For those of us with decades of experience investing in the small and micro-cap end of the investible equity world, it feels like we are living in the epicenter of the markets’ turmoil. Small cap stocks have witnessed the perfect storm as investors have chosen to shelter in larger, well-recognized brand name companies with perceived safety and thus shunned stocks that were under-followed, under-owned, under-appreciated. Lack of coverage, lack of news, lack of sponsorship acted as factors that exacerbated selling pressure as investors uniformly rushed for the exits in March. 

In fact, small cap stocks acted as a canary in a coal mine as they peaked on January 16th, well before the broader market showed any signs of distress. Since then, they declined by more than 40% to the short-term trough on March 23 with over 31% of that decline during the month of March alone, not only the worst performance of any market cap sector, but the worst monthly performance for the small cap benchmark since 1931. Just to add some fuel to the fire, the relative performance, a full 1000 basis points behind the larger cap benchmarks, is the worst that we have seen since 1999/2000. 

What does this mean for performance by small and micro-cap stocks going forward? In normal times, these short-term periods of underperformance typically would indicate that this sector should outperform in the future, particularly when they coincide with an economy that will be coming out a recessionary period. This phenomenon proved true in 9 of the last 10 recessions. In addition, with more than 50% of stocks in the universe selling at less than 1 times book value, there is more than ample valuation support for a robust small cap rebound. And finally, many private equity players have ample capital having recently raised large funds and they could be opportunistic buyers of many small cap companies.

As growth investors, though, we wanted to understand whether or not these same characteristics would be true for the growth elements of our universe and whether or not small growth companies can not only survive but perhaps even thrive in a period of economic dislocation, especially one as dramatic as this current cycle is likely to be. We decided to look back at previous economic panics to see what we could learn and discovered that many companies which went on to become household names and great iconic growth companies were in fact founded during recessions and depressions. A short list of representative companies is shown below:

• General Electric was started in the panic of 1873
• IBM was started in the panic of 1910-1911
• Disney was started in the recession of 1923-24
• Hewlett-Packard and United Technologies were started in the Great Depression
• Microsoft was started in the recession of 1975
• Electronic Arts and Adobe were started in the 1982 downturn
• Airbnb in the 2008-09 financial crisis.

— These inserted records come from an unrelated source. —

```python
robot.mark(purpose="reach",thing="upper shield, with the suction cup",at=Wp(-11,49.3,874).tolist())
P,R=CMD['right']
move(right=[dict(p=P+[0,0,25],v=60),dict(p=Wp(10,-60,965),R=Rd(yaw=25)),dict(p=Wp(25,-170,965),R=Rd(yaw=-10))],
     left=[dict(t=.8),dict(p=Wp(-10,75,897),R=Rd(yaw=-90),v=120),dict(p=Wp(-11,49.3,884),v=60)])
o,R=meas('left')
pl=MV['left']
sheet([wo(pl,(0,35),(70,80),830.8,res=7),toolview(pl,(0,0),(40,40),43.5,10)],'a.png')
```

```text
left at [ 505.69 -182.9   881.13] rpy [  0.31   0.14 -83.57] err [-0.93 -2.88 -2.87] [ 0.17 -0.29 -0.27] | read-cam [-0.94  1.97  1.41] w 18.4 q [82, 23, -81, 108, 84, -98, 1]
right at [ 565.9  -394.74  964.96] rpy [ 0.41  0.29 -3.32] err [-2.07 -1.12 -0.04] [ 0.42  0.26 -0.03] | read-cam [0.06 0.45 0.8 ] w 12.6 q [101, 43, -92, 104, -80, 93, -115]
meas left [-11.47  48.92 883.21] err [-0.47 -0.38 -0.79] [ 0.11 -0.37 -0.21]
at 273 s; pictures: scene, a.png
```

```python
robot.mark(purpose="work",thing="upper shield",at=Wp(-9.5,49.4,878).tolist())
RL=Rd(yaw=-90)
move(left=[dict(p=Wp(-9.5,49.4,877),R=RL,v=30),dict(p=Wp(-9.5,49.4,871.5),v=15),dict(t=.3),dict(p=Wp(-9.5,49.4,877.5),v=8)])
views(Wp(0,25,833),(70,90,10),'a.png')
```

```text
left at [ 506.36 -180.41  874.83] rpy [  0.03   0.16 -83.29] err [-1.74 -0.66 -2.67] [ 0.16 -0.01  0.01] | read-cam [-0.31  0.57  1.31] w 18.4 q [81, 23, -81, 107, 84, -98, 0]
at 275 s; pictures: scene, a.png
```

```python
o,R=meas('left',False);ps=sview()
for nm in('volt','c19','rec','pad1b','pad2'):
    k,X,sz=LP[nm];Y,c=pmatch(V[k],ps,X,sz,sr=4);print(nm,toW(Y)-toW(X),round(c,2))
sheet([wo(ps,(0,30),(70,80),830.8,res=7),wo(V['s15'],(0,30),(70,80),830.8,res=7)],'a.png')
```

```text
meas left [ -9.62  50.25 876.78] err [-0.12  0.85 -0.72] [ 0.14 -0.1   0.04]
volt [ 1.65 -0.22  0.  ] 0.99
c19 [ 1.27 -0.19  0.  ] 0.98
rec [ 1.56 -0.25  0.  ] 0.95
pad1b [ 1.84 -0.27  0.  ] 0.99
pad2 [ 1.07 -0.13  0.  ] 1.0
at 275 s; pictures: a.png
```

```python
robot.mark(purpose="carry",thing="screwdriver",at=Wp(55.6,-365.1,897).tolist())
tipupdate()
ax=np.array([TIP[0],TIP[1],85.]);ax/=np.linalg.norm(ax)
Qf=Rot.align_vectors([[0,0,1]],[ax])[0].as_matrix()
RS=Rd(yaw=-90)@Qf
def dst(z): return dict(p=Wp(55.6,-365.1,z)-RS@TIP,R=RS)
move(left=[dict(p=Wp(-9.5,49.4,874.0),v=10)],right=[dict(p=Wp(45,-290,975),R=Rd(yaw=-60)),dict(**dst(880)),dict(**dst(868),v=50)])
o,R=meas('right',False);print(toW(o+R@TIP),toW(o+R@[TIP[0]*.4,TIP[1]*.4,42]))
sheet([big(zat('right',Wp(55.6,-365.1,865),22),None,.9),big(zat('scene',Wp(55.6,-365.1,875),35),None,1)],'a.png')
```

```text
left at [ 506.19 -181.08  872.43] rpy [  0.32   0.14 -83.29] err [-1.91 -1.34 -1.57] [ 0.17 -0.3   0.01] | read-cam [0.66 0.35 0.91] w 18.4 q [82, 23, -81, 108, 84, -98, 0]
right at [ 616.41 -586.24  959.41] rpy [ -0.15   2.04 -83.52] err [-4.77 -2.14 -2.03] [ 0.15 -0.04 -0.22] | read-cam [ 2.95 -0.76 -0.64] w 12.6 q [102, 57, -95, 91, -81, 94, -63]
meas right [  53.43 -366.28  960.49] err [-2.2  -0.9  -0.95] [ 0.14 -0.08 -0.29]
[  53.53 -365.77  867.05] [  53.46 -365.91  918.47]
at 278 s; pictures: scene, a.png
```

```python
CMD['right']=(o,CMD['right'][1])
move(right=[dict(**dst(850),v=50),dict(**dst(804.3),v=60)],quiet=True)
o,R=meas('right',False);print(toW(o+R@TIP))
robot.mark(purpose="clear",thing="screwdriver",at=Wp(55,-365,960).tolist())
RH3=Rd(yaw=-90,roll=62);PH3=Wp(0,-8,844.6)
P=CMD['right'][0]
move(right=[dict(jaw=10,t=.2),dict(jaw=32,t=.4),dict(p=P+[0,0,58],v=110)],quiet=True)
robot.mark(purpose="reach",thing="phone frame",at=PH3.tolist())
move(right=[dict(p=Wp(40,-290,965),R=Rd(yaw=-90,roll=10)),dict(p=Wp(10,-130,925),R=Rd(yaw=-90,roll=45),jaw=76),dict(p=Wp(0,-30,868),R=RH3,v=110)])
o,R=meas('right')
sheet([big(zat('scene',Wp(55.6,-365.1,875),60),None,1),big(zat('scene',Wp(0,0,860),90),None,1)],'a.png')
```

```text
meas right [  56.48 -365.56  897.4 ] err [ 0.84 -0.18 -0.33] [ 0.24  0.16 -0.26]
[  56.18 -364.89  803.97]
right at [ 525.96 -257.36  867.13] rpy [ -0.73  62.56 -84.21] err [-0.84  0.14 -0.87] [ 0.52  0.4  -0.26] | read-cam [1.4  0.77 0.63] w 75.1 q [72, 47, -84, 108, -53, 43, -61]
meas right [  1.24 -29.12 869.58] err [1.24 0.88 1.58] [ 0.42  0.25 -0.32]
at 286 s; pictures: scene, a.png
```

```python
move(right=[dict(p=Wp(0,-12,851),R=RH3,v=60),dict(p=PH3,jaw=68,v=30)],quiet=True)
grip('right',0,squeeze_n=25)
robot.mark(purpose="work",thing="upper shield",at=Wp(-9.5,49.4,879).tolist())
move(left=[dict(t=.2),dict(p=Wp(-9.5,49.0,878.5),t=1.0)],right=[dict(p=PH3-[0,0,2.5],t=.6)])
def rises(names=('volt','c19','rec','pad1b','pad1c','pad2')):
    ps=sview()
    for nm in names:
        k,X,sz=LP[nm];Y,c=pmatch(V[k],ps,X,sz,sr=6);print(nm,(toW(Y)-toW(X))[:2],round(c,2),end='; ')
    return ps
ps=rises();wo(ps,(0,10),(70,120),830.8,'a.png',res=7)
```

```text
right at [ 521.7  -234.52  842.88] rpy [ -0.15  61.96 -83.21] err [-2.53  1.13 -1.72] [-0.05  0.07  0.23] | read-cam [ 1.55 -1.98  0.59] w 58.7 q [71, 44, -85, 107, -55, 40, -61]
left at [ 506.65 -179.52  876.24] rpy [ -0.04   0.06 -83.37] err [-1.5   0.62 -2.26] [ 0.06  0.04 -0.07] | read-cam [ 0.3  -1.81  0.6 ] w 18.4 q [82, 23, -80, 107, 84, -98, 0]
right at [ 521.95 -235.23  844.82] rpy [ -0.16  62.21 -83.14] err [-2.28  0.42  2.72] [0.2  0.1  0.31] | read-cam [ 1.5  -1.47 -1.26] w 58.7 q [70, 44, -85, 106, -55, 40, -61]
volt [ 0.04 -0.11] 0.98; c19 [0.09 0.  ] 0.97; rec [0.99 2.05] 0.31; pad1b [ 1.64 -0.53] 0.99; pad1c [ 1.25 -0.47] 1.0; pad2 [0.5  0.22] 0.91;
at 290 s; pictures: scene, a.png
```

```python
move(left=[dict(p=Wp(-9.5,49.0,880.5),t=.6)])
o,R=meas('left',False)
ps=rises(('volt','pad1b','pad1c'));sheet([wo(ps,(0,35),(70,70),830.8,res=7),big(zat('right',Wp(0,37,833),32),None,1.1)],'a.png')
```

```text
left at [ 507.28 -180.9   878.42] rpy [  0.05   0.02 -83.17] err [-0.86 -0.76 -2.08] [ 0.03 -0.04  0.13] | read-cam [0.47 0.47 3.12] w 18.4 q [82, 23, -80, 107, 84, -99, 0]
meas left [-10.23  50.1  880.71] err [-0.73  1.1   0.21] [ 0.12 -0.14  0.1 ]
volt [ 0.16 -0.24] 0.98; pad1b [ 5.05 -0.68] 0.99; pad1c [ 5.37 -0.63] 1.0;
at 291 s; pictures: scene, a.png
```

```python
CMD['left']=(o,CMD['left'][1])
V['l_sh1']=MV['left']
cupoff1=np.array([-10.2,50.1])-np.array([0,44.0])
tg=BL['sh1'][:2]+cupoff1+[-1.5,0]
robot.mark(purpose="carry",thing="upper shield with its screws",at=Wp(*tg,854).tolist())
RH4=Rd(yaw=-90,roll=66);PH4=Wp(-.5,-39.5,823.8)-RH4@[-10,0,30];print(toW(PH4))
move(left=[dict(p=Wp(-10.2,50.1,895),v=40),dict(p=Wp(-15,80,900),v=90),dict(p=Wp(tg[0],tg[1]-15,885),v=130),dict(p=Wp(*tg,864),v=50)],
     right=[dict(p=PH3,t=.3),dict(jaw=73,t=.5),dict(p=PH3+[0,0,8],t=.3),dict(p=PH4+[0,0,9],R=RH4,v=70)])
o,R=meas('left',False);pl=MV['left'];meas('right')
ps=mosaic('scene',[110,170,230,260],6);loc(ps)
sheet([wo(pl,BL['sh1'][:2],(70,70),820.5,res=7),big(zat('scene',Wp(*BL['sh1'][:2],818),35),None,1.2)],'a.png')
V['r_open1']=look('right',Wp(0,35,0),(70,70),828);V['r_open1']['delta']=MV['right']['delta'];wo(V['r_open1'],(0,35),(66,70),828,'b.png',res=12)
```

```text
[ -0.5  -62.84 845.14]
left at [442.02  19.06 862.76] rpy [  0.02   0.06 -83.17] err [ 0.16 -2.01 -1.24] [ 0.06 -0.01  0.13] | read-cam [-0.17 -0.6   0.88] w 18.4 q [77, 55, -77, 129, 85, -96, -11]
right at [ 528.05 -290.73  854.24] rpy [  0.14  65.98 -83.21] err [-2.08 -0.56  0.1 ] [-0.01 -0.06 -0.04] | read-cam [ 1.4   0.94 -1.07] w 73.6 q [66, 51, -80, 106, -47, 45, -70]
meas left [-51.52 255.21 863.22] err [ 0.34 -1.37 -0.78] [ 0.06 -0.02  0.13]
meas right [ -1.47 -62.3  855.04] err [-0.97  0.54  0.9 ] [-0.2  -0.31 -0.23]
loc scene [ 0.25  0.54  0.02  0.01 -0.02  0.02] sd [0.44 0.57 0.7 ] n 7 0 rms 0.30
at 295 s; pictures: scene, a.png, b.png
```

It is our view that even during a challenging environment companies with disruptive technologies and innovative ideas can not only survive but can potentially set the stage for long-term success. As we look at those companies that are already public and that exist within our own small and micro-cap space, we go back to names that we were able to buy during previous crises where the companies were selling near the bottom of our market cap range. During these disruptive periods (for example: end of the tech bubble in the early 2000s, financial crisis in 2008-2009, mini recession in 2015-2016), we have been able to identify promising small and micro-cap companies that were disrupting their industries and able to gain market share even in challenging times. A few examples are listed below, we note that all of these companies were purchased when their market caps were less than $500M and all are selling at multi-billion-dollar market caps today:

• Illumina (2002) –innovative tools for genetic analysis and personalized medicine
• Concur Technologies and Ultimate Software (2003)—software as a service disruptors
• Ulta Beauty (2008)—value-based retailer in cosmetics
• Evercore (2010)—market share gainer in mergers and acquisitions
• Novanta (2015)—robotics component supplier

Will past be prologue? Of course, we do not know which of our small and micro-cap companies will be the next disruptors who go from unknown to best-in-class market share leaders. But we are highly confident that we have planted the seeds for the next great growth stories as we identify small and micro-cap companies with improving growth rates, secular positive change, and valuations that do not fully reflect their future growth prospects. 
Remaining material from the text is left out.